Perdido Street Station 1 by Miéville China

Perdido Street Station 1 by Miéville China

Auteur:Miéville, China [Miéville, China]
La langue: fra
Format: epub
Tags: SF et fantastique, Miéville China
Éditeur: Fleuve Noir
Publié: 2000-01-01T09:15:45+00:00


14

— Allez, ma vieille, ma puce, ma jolie, mange quelque chose, par Baragouin…

La chenille reposait mollement sur le flanc. Sa peau flasque ondoyait parfois, et elle agitait la tête, en quête de nourriture. Isaac la cajolait, lui murmurait des trucs, la titillait à l’aide d’un bâtonnet. Elle remuait, incommodée, puis s’assagissait.

Isaac se redressa et jeta le bâtonnet.

— Puisque c’est ça, annonça-t-il dans le vide, je désespère d’arriver à quoi que ce soit avec toi.
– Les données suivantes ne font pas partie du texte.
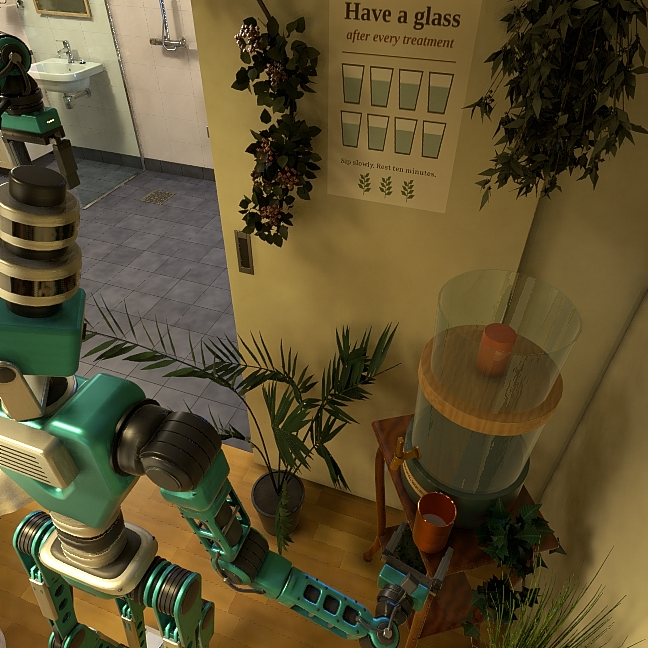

Tu ne pourras pas dire que je n’ai pas essayé.

Il s’écarta de la petite boîte et de ses monceaux d’aliments moisis.

Les cages formaient toujours de hautes piles sur la passerelle surélevée de l’entrepôt ; la symphonie discordante de croassements, de sifflets et de cris y résonnait encore, mais la quantité d’animaux s’était considérablement réduite. Nombre d’enclos et de clapiers reposaient ouverts et vides. Il restait moins de la moitié du stock de départ.
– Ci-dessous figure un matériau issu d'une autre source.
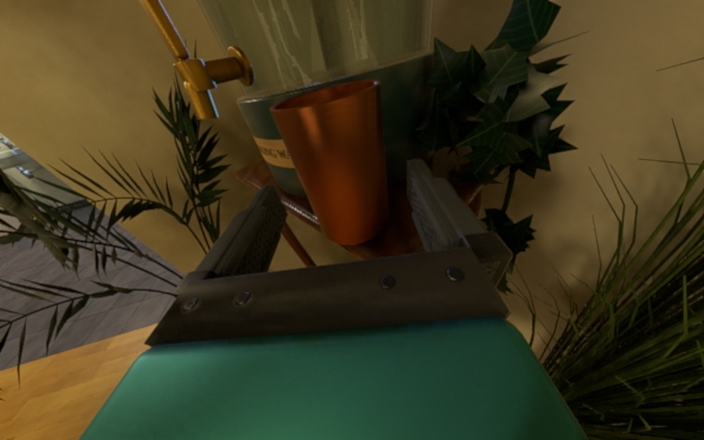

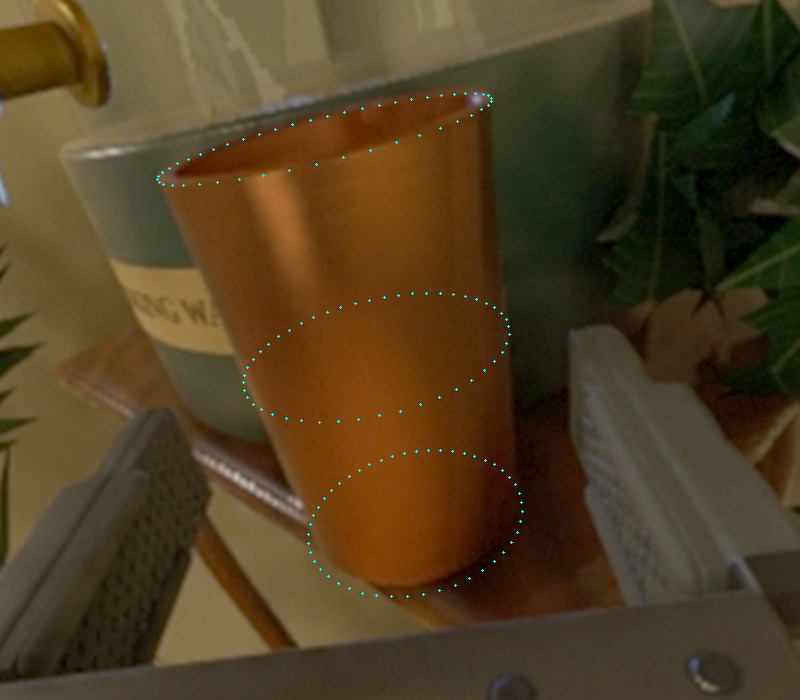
La maladie avait ravi à Isaac certains de ses sujets d’expérience ; d’autres étaient morts au combat, contre leurs semblables ou contre d’autres espèces ; sa recherche avait eu raison du reste. Quelques cadavres raidis étaient cloués à des panneaux, dans diverses postures, le long de la passerelle. Le mur présentait quantité d’illustrations. Les premières esquisses d’ailes et de modes de vol s’étaient multipliées par un facteur énorme.
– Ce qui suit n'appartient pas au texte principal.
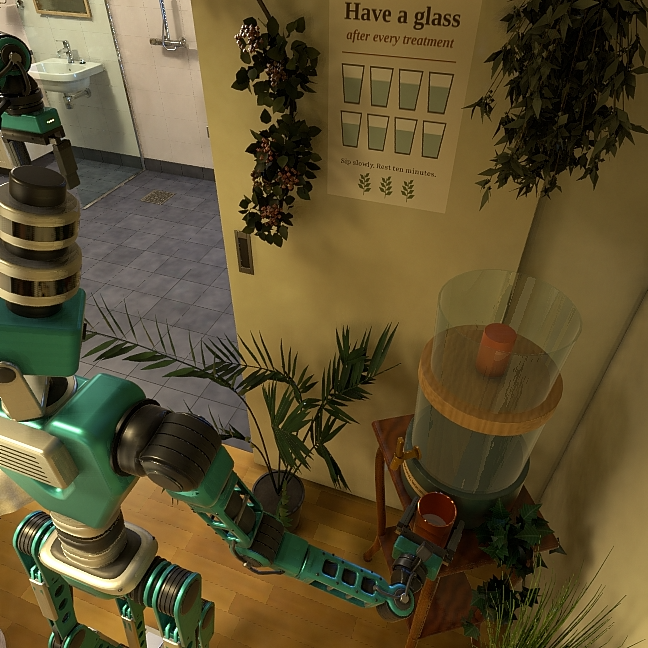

Isaac s’appuya contre son bureau. Il fit courir les doigts sur les diagrammes qui en parsemaient la surface. Sur le dessus se trouvait le triangle griffonné avec la croix en son centre. Il ferma les yeux pour s’abstraire de la cacophonie ambiante.

— Oh, la ferme, tous ! brailla-t-il, mais la clameur animale continua sans fléchir.

Isaac se prit la tête entre les mains, fronçant les sourcils de plus belle.

Il était encore mortifié de son voyage à Chiure. Il ne pouvait s’empêcher de se repasser dans sa tête les événements de la veille, songeant à toutes les autres façons dont il aurait pu et dû s’y prendre. Il s’était montré arrogant et stupide, à débarquer ainsi à la manière d’un intrépide aventurier, en brandissant son argent comme s’il s’agissait d’une arme thaumaturgique. Lin était dans le vrai. Pas étonnant qu’il ait réussi à s’aliéner toute la population garuda de la ville ou presque : il les avait abordés comme une bande de gredins juste bons à être blousés ou achetés. Il les avait traités comme s’ils étaient les comparses de Lemuel Pigeon. Or ce n’était pas le cas. C’était une communauté pauvre, craintive, soucieuse de survivre et sans doute de préserver un brin de fierté dans cette ville hostile. Ils voyaient leurs voisins se faire enlever par la milice – un simple jeu pour elle, semblait-il. Leur existence reposait sur une économie informelle de chasse et de troc, de menus chapardages et de cueillette au Bois de Rude.

Leur comportement était brutal, mais tout à fait compréhensible.

Et maintenant, il avait foutu en l’air toutes ses chances de ce côté. Il leva les yeux vers le fatras d’images, d’héliotypes et de diagrammes qu’il avait accumulés. Exactement comme hier, se dit-il. L’approche directe ne fonctionne pas.